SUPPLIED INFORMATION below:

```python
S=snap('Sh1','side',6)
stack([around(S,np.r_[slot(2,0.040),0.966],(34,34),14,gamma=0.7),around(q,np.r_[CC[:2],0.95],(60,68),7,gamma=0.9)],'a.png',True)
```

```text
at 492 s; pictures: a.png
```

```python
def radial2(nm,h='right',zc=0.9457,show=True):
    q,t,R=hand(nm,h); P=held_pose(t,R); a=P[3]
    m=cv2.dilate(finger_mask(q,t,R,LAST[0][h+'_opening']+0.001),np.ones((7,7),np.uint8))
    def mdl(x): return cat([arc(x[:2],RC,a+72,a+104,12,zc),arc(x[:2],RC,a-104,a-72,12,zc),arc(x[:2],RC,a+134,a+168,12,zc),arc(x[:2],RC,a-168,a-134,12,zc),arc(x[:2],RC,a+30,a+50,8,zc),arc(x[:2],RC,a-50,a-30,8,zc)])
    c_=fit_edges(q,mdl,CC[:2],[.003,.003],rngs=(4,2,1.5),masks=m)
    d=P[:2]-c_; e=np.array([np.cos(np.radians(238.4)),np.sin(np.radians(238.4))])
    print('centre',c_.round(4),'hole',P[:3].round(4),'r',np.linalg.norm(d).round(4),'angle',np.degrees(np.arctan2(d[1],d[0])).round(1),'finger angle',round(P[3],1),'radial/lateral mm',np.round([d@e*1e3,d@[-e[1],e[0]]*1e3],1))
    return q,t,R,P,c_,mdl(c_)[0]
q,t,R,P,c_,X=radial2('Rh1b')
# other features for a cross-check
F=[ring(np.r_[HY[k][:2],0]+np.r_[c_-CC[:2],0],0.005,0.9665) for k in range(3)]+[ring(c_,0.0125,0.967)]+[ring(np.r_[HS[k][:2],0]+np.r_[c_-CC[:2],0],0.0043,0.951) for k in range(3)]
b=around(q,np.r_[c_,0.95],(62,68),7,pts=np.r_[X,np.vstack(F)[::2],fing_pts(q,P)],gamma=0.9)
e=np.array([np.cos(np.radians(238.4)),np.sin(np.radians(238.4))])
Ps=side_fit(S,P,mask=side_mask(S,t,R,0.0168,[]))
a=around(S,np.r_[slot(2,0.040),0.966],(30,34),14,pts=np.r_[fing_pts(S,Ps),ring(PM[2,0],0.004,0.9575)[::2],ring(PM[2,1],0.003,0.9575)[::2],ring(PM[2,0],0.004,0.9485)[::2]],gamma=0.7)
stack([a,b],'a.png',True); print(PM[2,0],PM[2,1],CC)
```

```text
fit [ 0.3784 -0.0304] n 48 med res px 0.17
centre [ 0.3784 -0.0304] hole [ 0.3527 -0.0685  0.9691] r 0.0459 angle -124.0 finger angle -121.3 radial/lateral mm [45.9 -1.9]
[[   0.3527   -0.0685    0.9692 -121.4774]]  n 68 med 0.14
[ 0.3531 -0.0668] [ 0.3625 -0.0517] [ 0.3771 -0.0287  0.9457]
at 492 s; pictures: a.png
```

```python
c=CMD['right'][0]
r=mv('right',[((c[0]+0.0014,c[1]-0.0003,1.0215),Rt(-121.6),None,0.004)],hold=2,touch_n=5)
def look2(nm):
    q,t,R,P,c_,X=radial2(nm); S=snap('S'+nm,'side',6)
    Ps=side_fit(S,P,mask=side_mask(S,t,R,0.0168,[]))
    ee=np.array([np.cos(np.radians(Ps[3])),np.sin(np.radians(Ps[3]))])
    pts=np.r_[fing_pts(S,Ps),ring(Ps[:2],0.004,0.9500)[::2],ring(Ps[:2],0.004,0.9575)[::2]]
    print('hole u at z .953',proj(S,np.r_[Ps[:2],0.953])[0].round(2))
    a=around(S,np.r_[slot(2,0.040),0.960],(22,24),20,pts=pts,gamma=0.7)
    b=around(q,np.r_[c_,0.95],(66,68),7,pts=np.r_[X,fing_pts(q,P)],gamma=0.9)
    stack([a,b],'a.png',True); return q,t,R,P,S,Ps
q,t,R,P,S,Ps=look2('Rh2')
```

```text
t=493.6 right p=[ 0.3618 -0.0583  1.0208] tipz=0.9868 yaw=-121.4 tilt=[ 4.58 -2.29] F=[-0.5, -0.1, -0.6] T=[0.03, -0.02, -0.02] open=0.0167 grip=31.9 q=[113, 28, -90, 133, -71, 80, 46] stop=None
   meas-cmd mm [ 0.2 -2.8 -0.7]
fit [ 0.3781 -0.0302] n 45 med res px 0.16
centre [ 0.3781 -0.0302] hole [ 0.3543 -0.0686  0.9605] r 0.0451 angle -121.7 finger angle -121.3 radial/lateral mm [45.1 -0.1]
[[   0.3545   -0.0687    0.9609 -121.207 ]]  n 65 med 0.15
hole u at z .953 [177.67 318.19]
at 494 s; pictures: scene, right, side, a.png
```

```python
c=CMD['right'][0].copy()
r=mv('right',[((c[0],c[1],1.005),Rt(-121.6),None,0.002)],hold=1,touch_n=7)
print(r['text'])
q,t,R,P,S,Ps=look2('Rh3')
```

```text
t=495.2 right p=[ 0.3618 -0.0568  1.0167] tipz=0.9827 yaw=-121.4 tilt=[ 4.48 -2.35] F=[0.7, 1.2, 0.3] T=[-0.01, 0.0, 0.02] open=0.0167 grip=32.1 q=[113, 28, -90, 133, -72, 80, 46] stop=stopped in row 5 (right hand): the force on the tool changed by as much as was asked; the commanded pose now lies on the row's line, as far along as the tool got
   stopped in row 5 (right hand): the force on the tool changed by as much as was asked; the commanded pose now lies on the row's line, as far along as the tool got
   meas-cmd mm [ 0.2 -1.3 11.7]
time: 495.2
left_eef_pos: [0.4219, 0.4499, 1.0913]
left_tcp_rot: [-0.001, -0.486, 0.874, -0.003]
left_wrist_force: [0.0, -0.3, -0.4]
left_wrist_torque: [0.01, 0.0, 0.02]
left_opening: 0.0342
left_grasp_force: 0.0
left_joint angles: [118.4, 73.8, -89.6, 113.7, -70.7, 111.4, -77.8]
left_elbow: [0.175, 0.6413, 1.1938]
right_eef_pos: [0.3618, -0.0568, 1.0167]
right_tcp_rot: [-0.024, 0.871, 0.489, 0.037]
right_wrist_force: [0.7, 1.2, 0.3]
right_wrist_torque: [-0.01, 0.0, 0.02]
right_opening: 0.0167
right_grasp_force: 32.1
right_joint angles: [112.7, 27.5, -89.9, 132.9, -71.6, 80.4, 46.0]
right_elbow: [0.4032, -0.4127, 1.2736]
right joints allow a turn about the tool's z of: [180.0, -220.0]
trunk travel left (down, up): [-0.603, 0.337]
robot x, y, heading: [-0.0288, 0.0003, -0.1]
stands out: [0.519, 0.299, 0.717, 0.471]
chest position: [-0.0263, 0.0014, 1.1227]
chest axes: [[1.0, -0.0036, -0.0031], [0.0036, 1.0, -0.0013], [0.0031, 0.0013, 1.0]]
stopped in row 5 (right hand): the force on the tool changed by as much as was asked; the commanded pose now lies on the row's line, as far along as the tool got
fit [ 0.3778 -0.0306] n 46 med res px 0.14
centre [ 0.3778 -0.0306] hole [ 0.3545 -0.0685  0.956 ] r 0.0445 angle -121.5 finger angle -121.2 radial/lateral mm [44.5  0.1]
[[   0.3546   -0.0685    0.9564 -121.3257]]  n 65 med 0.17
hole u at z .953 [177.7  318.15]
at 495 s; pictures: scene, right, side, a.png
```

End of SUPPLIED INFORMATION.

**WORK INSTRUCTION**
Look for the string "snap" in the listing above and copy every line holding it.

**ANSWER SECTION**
S=snap('Sh1','side',6)
    q,t,R,P,c_,X=radial2(nm); S=snap('S'+nm,'side',6)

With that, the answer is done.